Deu um beijo apressado na mulher, e seguiu rumo para a casa de sua aflita mãe. Chegando lá, abriu a porta com sua chave – cada filho tinha a sua – e danou-se a gritar pela mãe casa adentro. Ouviu ela responder estar no banheiro, subiu correndo as escadas em direção à suíte. Viu-a caída dentro do box do banheiro, sangue escorrendo pelo ralo, feição de dor inigualável.
 
– Onde dói? Perguntou ele procurando saber se poderia, ou não, carregá-la.

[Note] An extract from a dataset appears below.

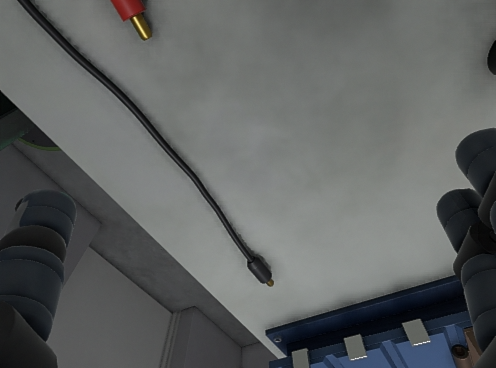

– Meu braço esquerdo, meu filho. Acho que está quebrado. Eu entrei no banheiro para tomar um banho, era tarde, morria de calor! Esse fogacho que não me deixa em paz! Eu escorreguei, virei o pé, caí com o cotovelo na parede… Ai!, que dor!
 
E gritava. Pobre Dona Vera.
 
Tomando cuidado para não causar maiores problemas, Roberto entregou uma toalha à senhora para lhe cobrisse parte do corpo. Conseguiu levá-la até o quarto, onde arrumou uma calça larga e uma camiseta sem manga, desceu escada abaixo servindo de apoio ao braço bom enquanto ela pulava num pé só.
 
Abriu a porta do carro, com mais cuidado ainda, sentou-a no banco do passageiro, travou o cinto de segurança. Por um segundo, deu um beijo na testa da acidentada.
 
– Vai ficar tudo bem.
 
Dia estava prestes a amanhecer quando chegaram ao hospital. Preenchidos os formulários – apesar da dor que sentia, caso não era grave – foi encaminhada para fazer um raio-x. Nele, a constatação do pulso esquerdo quebrado, uma forte inflamação no cotovelo esquerdo com um corte profundo por onde o sangue se esvaia e o pé direito torcido.
 
Começaram a providenciar o conserto da Dona Vera. Uma tala para imobilizar o pulso. Depois, um anestésico local no cotovelo, pontos para fechar a fenda. Em seguida, chegou um enfermeiro para fazer o molde do gesso que travaria por completo o pulso esquerdo. A bota ortopédica chegou que ninguém tinha visto, e já se encontrava no pé.
 
Eram quase 8 horas quando todos os requisitos foram cumpridos. O médico, no entanto, por precaução, pediu para que ficassem em observação por, pelo menos, 12 horas. Poderia haver alguma hemorragia interna.
 
Ligou para a esposa, que, extremamente compreensiva, disse que não se preocupasse, que estava tudo bem, que ela tomava conta. Almoçou no quarto com a mãe, a tarde passou arrastada, até que por volta das 18 horas, mais uma série de exames. Pouco menos de uma hora depois, voltaram para o quarto a mãe e o médico.
 
– Creio que ela pode ir para casa, Roberto. Ela está ótima, dentro do possível, claro.
– Que bom, doutor.
– Vou agilizar a papelada, creio que em mais ou menos meia hora vocês poderão ir para casa.
– Obrigado.
 
Ambos aliviados.
 
Às 20 horas saíram. Levou-a para sua casa. Tinha um quarto a mais, e, claro, já havia avisado sua mulher de que seria necessário. Não poderia ficar em casa sozinha naquele estado, até cadeira de rodas teve que alugar.
 
Dali a mais um tempo chegou à sua casa. Estranhou estar tudo escuro, sua esposa sabia que estava chegando. Devia ter saído ao mercado para completar a despensa.
 
Rodou a chave e a maçaneta, para ser recebido por cerca de três dezenas de pessoas na sua sala, luzes acendidas, e um grito uníssono.
 
– Surpresaaaaaa!
 
Ele nada entendia! Como assim?
 
Tinha esquecido que era seu aniversário. Não estava muito em clima de celebração.
 
Sentiu um leve toque em suas costas. Era sua mãe, que ria da cara do filho. Chamou-o com a mão livre. Ele foi chegando, até que ela o puxou num abraço carinhoso e apertado.
 
– Como você sempre queria, mas nunca caía… Finalmente, te peguei numa festa surpresa! Parabéns, meu filho, feliz aniversário.